Monday, December 31, 2007

12 days of Christmas – The Sales

This year, the seasonal consumer glut known as the ‘sales’ apparently started on Christmas Day, with people going on-line and purchasing stuff. Whether this was intentional, or simply a you-are-fooling-nobody tactic used when you have forgotten to get somebody a prezzie and hope that an e mail from Amazon telling them that their Harry Potter gift set is in the post will do the trick is open to debate, but it does mean that we don’t even have hiatus anymore between mad-arse shopping in the run up to Christmas Day and people camping outside the shops in London waiting for them to open on Boxing Day so they can shop again.

I’m a bit of a last minute Christmas shopper.

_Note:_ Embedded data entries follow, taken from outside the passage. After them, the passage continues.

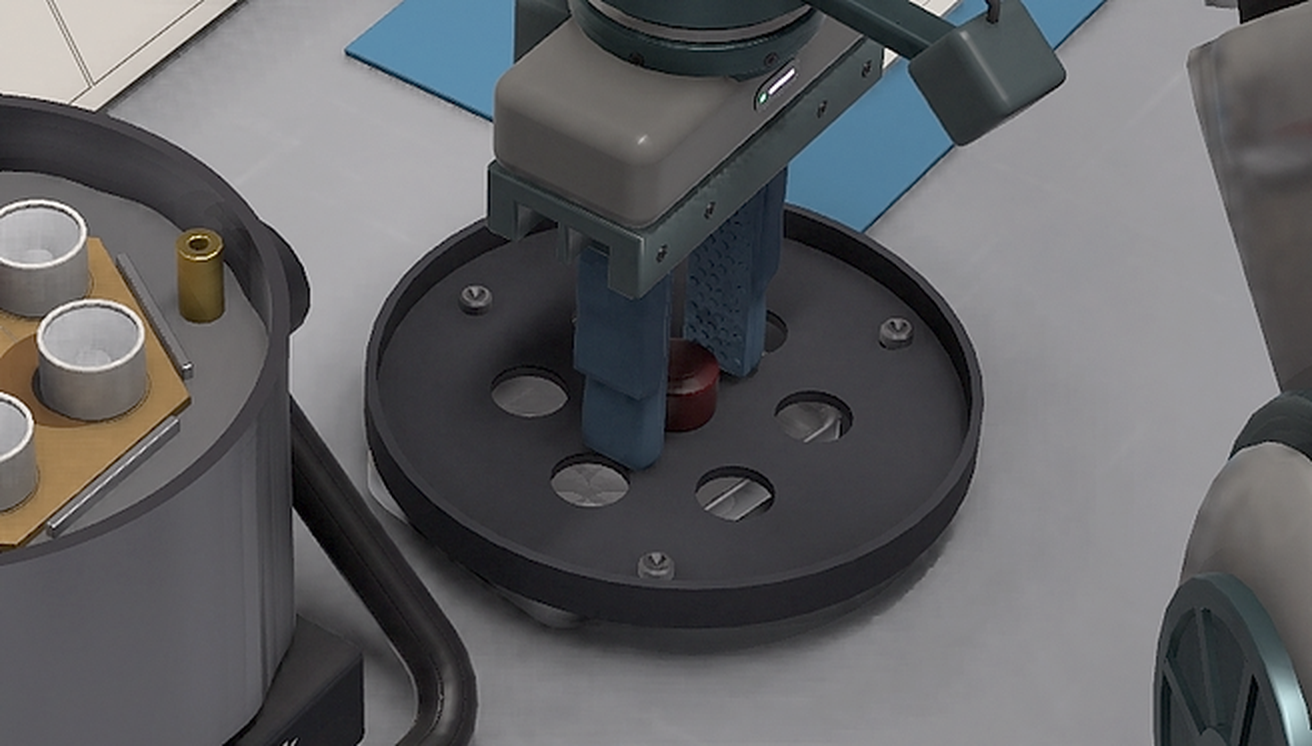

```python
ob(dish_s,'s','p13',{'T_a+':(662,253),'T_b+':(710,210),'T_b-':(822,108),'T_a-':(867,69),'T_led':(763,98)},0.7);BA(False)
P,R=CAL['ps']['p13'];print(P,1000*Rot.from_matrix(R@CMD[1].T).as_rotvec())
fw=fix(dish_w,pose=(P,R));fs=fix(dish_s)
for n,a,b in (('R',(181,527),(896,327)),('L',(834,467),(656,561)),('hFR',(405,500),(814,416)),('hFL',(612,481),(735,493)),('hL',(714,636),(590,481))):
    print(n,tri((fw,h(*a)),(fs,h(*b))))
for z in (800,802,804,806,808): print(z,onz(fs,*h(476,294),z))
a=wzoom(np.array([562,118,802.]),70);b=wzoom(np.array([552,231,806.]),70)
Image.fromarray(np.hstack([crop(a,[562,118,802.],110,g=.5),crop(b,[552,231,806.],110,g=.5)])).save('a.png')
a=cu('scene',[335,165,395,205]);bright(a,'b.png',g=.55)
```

I like to hear the merry bells on the muzak system and the merry bells of the tills and to be wished a ‘merry Christmas’ when buying soap or something. I also like that feeling of panic in the pit of your stomach when you realise that all shops have sold out of what it was your wife has been asking you to get for the last month and you’ve been putting off.

Though to be honest, I think shops selling out of stuff is a thing of the past. Santa might still rely on hand-crafting and elf labour, but then the bugger does have a magical sleigh to make deliveries, the shops rely on the sort of stock control system that requires computing power that would wrestle HAL 9000 one handed and still have time to beat SKYNET at chess.

My family have long learned the lesson of buying gifts when and where they see them throughout the year and then putting them away until December. This is not a system that works well for everybody, by which I mean me. By which I mean by December I’ve forgotten where I hid the stuff throughout the year, meaning panic buying at the last minute and what can only be described as an ‘anger episode’ in January when I find the sodding things I hid in June.

My family are also somewhat traditional, which is why on the day following Boxing Day we hit the shops in search of bargains. As a result, I now own two rather spiffy new tee shirts, one black, one white. The rest of the family were a bit more adventurous and dive into the ‘sale’ racks like explorers plunging into jungle.

Sale shopping is not for the faint hearted – putting it in a film context I’d say the whole experience was a cross between the opening of ‘Gladiator’ and the final battle in ‘Lord of the Rings’ – except Orcs are somewhat better looking than an enraged woman when you’ve just grabbed the last size ten cocktail dress off of the rack.